Asteroid Threat : Defending Our Planet from Deadly Near-earth Objects (9781616149147)

by William E. Burrows

  As every police officer, sports coach, physician, lawyer, and businessman or businesswoman knows, competition requires knowing the opponent, and the more thoroughly, the better. That certainly applies to planetary defense—to competition with NEOs—which is why the Spaceguard Survey called for increased observation, notably by optical astronomy, radar astronomy, and physical observation with photometric equipment. In common with other asteroid and comet watchers around the world, its collective membership also called for international cooperation. “That the hazard posed by NEO's is a problem for all humankind hardly needs repeating,” they repeated. “The likelihood of a particular spot being the target of an impact is independent of its geographic position, so that we are all equally at risk.”22

  The community has been well aware of the danger for decades.
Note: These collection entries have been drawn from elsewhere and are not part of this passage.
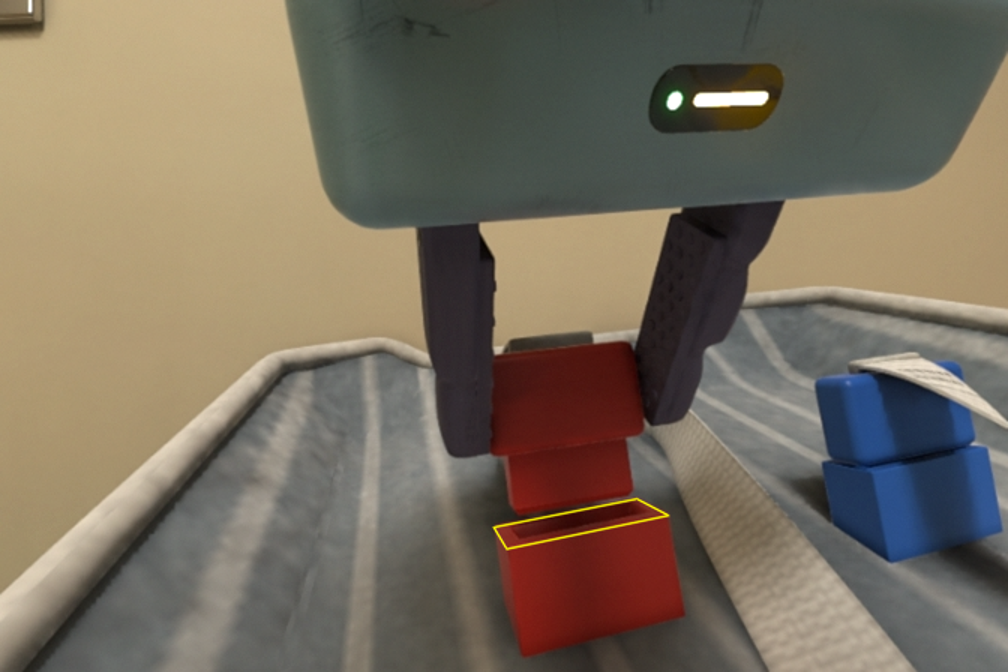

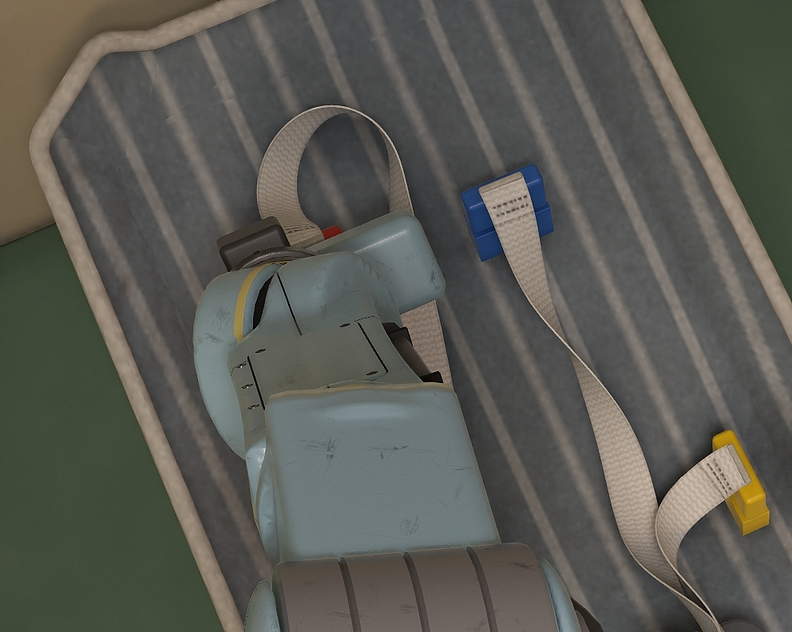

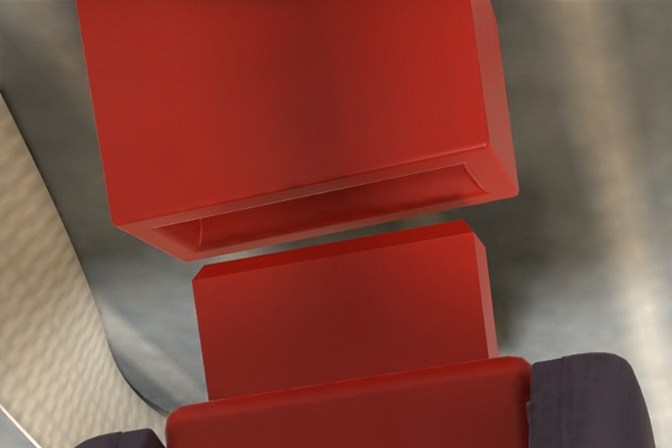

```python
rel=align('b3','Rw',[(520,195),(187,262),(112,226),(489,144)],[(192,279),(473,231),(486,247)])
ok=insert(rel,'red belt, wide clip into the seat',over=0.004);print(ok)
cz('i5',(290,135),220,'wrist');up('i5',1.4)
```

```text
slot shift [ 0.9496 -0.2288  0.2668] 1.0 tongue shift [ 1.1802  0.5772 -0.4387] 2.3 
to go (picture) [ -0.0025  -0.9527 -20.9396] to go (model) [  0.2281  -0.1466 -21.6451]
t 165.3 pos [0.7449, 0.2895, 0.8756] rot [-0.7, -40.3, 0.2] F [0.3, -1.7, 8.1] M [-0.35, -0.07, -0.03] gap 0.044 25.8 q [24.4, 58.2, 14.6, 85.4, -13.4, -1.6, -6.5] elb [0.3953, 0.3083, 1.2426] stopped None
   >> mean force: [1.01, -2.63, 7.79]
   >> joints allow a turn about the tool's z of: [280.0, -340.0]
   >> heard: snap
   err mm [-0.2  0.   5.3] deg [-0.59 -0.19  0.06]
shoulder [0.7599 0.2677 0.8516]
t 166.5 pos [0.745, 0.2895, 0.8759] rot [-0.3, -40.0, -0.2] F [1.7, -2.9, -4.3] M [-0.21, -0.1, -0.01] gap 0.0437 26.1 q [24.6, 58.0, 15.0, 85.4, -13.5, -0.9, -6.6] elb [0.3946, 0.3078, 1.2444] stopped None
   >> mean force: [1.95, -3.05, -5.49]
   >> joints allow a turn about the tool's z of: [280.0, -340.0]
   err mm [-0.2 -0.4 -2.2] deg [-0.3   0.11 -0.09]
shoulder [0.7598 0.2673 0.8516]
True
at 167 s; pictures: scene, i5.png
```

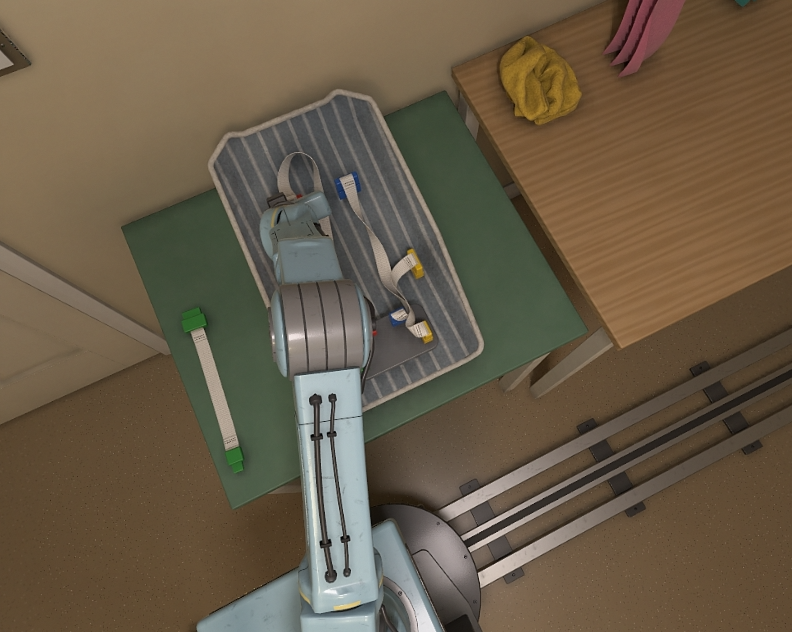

Congress got on board in 1998 after hearings were held that May. There, Clark Chapman, William Ailor of the Aerospace Corporation, Gregory Canavan of the Los Alamos National Laboratory, John Lewis of the University of Arizona, and Carl Pilcher, the director of NASA's science program, testified about the threat and what was being done to address it.

  Pilcher told the Subcommittee on Space and Aeronautics that NASA was so concerned about what its and other telescopes picked up that it was committed to cataloging within a decade 90 percent of all NEOs with a diameter larger than one kilometer and that the program was on track to do so. He added that the budget for completing this task had been doubled to $3 million and that that allocation—relatively meager as it was—would at a minimum be maintained. Canavan told the subcommittee that improved technology had increased the detection rate, but that long-period comets—those that cross Earth's path—remained a serious concern and could constitute as much as half of the NEO threat. He also repeated the axiom that asteroids had to be characterized (meaning adequately defined) for their threat to be reduced, and he called for cooperation between the Department of Defense and NASA, as happened in the Clementine II mission in 1994, when they combined to test spacecraft components and sensors by sending the spacecraft to observe the Moon and asteroid 1620 Geographos. Usable data came back from the Moon but not from the asteroid because of a technical malfunction. Ailor discussed the Leonid meteor shower and the danger it would pose to satellites when it started in November. It was a spectacular show and caused no apparent harm to the Earth-circlers. And Lewis sounded a distinctly upbeat note by telling the subcommittee that asteroids were economically valuable because they could be mined, and he carefully pointed out that the keys to successful exploitation for minerals were lower launch costs and carefully choosing asteroids that are the most accessible and have the richest mineral concentrations.23

  The congressmen, clearly impressed by the presentations, reacted by reaffirming what NASA was already doing. They formally mandated it to catalog within a decade—by 2008—90 percent of near-Earth asteroids (NEAs) a kilometer or larger, and that became the Spaceguard Survey. The name memorializes Arthur C. Clarke: Saint Arthur, the Visionary. Many others have decided to pay homage to Clarke the same way. The International Astronomical Union's Working Group on Near-Earth Objects held a workshop in 1995, beginning the Space Survey, which led to the creation of the private, international Spaceguard Foundation that was started in Italy in 1996 and that is dedicated to discovering and studying NEOs. There is also a Japan Spaceguard Association (which is based in Tokyo) and the Bisei Spaceguard Center (also in Japan), which do the same thing. And Spaceguard UK operates the Spaceguard Centre in Knighton, which was set up to provide information on asteroid and comet impacts, to find ways of predicting them, and to get that information to the news media and educational institutions.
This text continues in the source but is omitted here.